Freshman Seminars

W. Hugh Woodin

2024 Fall (4 Credits)

Schedule: Wednesday, 03:45 PM–05:45 PM

Instructor Permissions: Instructor

Enrollment Cap: 12

Infinity captivates the imagination. A child stands between two mirrors and sees herself reflected over and over again, smaller and smaller, trailing off to infinity. Does it go on forever? … Does anything go on forever? Does life go on forever? Does time go on forever? Does the universe go on forever? Is there anything that we can be certain goes on forever? … It would seem that the counting numbers go on forever, since given any number on can always add one. But is that the extent of forever? Or are there numbers that go beyond that? Are there higher and higher levels of infinity? And, if so, does the totality of all of these levels of infinity itself constitute the highest, most ultimate, level of infinity, the absolutely infinite? In this seminar we will focus on the mathematical infinite. We will start with the so-called paradoxes of the infinite, paradoxes that have led some to the conclusion that the concept of infinity is incoherent. We will see, however, that what these paradoxes ultimately show is that the infinite is just quite different than the finite and that by being very careful we can sharpen the concept of infinity so that these paradoxes are transformed into surprising discoveries. We will follow the historical development, starting with the work of Cantor at the end of the nineteenth century, and proceeding up to the present. The study of the infinite has blossomed into a beautiful branch of mathematics. We will get a glimpse of this subject, and the many levels of infinity, and we will see that the infinite is even more magnificent than one might ever have imagined.

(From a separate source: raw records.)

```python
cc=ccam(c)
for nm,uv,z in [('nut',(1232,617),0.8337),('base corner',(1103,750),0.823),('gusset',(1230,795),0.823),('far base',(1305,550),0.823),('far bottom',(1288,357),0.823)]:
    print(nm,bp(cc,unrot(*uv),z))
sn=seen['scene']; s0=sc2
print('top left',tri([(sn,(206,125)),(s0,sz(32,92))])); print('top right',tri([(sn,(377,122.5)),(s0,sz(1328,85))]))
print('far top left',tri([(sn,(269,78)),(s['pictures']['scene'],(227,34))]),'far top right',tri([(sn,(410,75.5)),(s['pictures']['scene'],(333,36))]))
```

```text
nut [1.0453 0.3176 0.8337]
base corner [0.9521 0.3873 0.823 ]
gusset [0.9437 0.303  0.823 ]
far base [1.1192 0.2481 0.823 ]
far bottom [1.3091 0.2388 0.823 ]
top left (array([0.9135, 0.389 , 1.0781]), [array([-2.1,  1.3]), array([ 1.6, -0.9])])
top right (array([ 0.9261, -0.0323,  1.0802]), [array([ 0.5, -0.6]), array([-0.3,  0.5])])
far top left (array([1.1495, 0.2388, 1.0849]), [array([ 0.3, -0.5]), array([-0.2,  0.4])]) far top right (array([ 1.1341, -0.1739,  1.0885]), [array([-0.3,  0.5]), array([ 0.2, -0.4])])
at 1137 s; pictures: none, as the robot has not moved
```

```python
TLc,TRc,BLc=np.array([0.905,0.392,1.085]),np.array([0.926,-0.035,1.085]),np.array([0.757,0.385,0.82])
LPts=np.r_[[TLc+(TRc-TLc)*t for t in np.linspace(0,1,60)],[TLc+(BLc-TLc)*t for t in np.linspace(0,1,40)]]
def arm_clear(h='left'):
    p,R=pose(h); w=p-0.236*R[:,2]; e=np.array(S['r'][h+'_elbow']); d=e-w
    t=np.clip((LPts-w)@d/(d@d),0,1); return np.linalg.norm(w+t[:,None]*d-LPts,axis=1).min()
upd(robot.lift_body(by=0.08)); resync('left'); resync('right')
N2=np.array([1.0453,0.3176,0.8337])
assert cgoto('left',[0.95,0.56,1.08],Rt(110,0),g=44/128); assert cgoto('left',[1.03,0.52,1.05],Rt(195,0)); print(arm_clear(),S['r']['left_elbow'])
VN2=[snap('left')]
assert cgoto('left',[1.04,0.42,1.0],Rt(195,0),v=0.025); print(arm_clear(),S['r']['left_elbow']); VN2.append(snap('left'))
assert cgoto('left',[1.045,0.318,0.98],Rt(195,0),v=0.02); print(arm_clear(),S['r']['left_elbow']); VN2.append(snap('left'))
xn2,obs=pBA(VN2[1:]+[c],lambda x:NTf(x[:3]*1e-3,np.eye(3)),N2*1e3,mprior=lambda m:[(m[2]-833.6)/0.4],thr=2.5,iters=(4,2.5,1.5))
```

Course open to Freshman Students Only

Additional Course Attributes:

Paul Bamberg

2025 Spring (4 Credits)

Schedule: TBD

Instructor Permissions: Instructor

Enrollment Cap: 12

Projective planes were discovered by Renaissance artists who needed to depict tiled floors on canvas. Quaternions, discovered in the nineteenth century, were used by physicists to represent rotations in three dimensions, which to not commute with one another, In the early 20th century, American mathematicians discovered that quaternions could also be used as coordinates in projective planes where certain theorems of Euclidean geometry fail and the rules of ordinary algebra do not apply to coordinates.This seminar focuses on a single article published at the dawn of the computer era by the great American geometer Marshall Hall, which describes an exhaustive search, with the aid of a primitive computer, for all finite planes of order 9. We will replicate, and perhaps extend, Halls results using the R scripting language, in the process delving into finite geometry, abstract algebra, graph theory, and theory of computation.

Course Notes:
This seminar has no prerequisites. An invitation is extended to all students whether or not they are thinking about studying mathematics.
Course open to Freshman Students Only.